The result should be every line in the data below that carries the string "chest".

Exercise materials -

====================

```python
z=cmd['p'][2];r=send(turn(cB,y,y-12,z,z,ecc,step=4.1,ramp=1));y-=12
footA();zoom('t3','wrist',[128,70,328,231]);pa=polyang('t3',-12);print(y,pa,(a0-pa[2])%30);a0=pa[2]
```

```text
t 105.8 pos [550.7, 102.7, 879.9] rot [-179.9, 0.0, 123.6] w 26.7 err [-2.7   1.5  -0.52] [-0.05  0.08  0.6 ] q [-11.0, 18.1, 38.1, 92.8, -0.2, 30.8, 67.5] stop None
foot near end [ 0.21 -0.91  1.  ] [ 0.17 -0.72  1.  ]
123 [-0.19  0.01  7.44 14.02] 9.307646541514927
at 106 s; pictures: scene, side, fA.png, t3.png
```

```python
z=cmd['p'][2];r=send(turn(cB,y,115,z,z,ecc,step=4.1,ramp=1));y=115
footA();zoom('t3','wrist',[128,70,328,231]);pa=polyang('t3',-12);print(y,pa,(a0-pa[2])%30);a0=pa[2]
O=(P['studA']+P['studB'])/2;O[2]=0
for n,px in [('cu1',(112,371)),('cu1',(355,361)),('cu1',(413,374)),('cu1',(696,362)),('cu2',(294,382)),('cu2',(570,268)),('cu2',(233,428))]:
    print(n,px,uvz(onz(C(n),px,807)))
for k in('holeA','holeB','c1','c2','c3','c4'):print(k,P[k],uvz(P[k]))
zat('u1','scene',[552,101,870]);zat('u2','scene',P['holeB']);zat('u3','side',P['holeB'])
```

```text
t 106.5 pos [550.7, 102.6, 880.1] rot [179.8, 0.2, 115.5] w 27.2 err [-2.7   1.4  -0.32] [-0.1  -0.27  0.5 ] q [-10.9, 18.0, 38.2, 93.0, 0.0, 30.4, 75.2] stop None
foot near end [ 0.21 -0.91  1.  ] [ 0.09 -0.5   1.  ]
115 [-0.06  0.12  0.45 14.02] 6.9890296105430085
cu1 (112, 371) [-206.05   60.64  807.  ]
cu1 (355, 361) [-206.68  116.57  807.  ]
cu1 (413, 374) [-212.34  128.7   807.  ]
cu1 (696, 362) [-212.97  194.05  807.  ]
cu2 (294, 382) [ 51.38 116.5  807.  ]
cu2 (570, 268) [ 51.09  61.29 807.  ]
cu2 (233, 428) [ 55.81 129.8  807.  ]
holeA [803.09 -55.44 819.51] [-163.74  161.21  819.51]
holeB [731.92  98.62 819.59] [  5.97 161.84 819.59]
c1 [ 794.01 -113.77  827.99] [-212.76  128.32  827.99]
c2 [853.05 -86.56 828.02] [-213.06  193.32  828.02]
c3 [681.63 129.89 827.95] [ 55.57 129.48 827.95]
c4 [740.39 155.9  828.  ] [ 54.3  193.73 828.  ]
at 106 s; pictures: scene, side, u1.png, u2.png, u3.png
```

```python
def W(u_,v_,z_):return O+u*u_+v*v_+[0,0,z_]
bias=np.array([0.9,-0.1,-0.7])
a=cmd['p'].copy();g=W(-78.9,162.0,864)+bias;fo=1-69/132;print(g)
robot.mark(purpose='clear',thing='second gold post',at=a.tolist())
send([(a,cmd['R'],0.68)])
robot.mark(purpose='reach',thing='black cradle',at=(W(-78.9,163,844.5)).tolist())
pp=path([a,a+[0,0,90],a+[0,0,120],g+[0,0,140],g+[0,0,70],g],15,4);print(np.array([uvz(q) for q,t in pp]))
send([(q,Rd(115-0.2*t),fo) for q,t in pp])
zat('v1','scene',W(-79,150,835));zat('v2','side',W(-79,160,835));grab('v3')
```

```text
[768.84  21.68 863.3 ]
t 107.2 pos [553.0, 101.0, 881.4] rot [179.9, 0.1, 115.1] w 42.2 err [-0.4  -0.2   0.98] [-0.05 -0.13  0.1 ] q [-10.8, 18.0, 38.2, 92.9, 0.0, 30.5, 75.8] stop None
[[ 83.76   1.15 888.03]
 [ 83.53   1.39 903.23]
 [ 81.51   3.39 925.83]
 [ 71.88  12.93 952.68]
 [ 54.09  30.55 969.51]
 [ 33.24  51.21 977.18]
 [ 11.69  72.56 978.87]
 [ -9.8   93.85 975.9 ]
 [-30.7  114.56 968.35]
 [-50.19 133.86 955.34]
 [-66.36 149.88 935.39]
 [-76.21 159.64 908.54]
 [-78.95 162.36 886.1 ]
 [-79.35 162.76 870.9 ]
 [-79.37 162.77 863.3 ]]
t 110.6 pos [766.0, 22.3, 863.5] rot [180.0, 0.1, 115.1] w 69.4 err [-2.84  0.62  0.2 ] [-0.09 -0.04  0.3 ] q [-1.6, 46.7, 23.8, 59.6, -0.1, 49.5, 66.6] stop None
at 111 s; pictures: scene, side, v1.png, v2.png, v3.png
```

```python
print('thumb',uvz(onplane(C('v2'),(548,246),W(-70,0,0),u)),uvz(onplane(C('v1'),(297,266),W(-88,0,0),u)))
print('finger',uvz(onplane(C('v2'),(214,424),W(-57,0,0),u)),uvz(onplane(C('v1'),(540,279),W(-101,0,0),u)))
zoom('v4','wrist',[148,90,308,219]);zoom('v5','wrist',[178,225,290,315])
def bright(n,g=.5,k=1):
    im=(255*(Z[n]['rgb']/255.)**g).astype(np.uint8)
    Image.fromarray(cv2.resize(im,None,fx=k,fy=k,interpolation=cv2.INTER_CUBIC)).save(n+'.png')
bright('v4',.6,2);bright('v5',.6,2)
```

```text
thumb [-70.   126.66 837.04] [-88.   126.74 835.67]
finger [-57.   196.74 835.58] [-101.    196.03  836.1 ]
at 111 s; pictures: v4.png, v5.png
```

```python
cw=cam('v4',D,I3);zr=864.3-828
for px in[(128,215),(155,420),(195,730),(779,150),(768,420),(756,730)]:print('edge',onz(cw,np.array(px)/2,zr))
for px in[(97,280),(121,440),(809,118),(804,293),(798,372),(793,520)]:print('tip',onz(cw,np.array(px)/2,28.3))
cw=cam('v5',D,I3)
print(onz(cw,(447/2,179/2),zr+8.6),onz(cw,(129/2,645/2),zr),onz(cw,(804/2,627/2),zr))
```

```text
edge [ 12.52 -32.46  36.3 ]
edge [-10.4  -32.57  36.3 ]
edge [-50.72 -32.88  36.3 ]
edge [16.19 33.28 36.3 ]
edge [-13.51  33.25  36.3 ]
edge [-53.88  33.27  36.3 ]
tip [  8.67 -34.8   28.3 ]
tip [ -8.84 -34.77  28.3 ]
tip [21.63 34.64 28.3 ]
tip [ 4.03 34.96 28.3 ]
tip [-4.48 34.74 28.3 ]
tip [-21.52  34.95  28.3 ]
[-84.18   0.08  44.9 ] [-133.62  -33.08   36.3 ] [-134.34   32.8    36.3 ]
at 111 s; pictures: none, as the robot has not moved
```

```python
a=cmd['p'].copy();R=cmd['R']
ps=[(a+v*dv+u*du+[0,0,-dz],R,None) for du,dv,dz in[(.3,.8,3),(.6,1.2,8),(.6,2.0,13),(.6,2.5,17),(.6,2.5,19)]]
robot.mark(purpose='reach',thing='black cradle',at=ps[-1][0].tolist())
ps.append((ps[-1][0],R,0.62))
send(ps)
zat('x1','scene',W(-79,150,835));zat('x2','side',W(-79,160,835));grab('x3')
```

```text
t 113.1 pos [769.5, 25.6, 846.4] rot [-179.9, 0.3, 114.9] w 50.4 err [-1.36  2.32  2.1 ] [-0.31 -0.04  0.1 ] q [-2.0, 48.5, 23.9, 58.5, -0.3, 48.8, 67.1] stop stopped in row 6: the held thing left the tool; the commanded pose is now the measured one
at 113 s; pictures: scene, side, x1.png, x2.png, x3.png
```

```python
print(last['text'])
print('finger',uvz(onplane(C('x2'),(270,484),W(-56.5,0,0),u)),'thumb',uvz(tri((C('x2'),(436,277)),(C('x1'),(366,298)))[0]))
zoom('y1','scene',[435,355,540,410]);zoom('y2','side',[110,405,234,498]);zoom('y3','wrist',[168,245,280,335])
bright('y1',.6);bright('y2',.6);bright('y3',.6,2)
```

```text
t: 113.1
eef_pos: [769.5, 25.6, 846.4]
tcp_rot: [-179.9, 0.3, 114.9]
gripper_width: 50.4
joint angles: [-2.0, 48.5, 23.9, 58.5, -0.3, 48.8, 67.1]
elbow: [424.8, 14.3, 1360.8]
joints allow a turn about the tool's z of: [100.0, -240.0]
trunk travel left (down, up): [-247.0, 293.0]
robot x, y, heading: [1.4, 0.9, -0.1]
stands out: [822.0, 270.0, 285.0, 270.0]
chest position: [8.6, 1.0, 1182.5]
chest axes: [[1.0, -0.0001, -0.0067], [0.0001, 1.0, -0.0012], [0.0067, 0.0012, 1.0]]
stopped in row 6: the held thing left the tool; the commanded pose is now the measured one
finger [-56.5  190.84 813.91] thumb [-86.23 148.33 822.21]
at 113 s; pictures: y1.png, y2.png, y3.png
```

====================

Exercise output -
chest position: [8.6, 1.0, 1182.5]
chest axes: [[1.0, -0.0001, -0.0067], [0.0001, 1.0, -0.0012], [0.0067, 0.0012, 1.0]]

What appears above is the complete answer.